Craig Miles

Personal information
- Full name: Craig Neil Miles
- Born: 20 July 1994 (age 32) Swindon, Wiltshire, England
- Batting: Right-handed
- Bowling: Right arm medium

Domestic team information
- 2011–2018: Gloucestershire (squad no. 34)
- 2019–2025: Warwickshire (squad no. 18)
- 2022: Northern Superchargers
- 2023: → Durham (on loan)
- 2024: → Glamorgan (on loan)
- 2025: → Gloucestershire (on loan)
- 2026–: Gloucestershire (squad no. 34)
- First-class debut: 11 May 2011 Gloucestershire v Northamptonshire
- List A debut: 26 July 2011 Gloucestershire v Essex

Career statistics
| Competition | FC | LA | T20 |
| Matches | 111 | 57 | 71 |
| Runs scored | 1,901 | 192 | 89 |
| Batting average | 15.20 | 13.71 | 5.93 |
| 100s/50s | 0/5 | 0/0 | 0/0 |
| Top score | 62* | 31* | 11* |
| Balls bowled | 17,051 | 2,424 | 1,251 |
| Wickets | 368 | 66 | 78 |
| Bowling average | 28.58 | 38.78 | 23.50 |
| 5 wickets in innings | 18 | 0 | 0 |
| 10 wickets in match | 1 | 0 | 0 |
| Best bowling | 6/63 | 4/29 | 4/29 |
| Catches/stumpings | 35/– | 14/– | 38/– |
- Source: ESPNcricinfo, 15 July 2026

= Craig Miles =

English cricketer (born 1994)

Craig Neil Miles (born 20 July 1994) is an English cricketer who currently plays for Gloucestershire. A right-handed batsman and right-hand medium pace bowler he made his first-class debut for Gloucestershire against Northamptonshire in May 2011. In doing so, at 16, he became the fourth youngest player to represent Gloucestershire in a first-class match.
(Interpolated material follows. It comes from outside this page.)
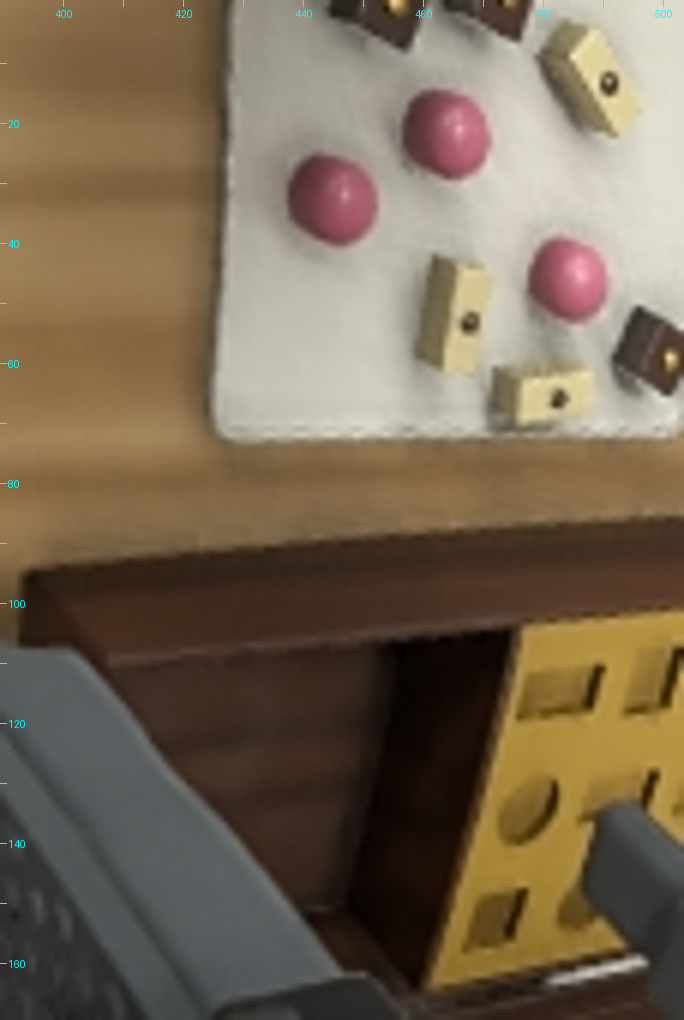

Miles signed a three-year contract for Gloucestershire in November 2010, but did not become a full-time professional player until 2013. He was born at Swindon in Wiltshire and studied at South Gloucestershire and Stroud College.

==County career==
Miles made his first-class debut for Gloucestershire in May 2011 against Northamptonshire as a 16-year-old. In the first innings Miles bowled 19 overs for 80 runs also gaining two wickets. His debut first-class victim was Alex Wakely who was caught by Chris Taylor for 32. He made 19 runs in the Gloucestershire innings from 66 including 2 fours, whilst in the second innings he scored 5 in a heavy innings and 6 runs defeat. Miles made his List A debut against Essex in July 2011. He bowled 7 overs with figures of 2 wickets for 32 runs as Gloucestershire won by 4 wickets. Miles also played in the following game against Lancashire, however bowled just 4 overs and went for 31 runs.

Miles joined Warwickshire in September 2018 and signed a contract extension in October 2022 to remain at the club until the end of the 2025 season. In July 2025, it was announced he had agreed to rejoin Gloucestershire from 1 November that year.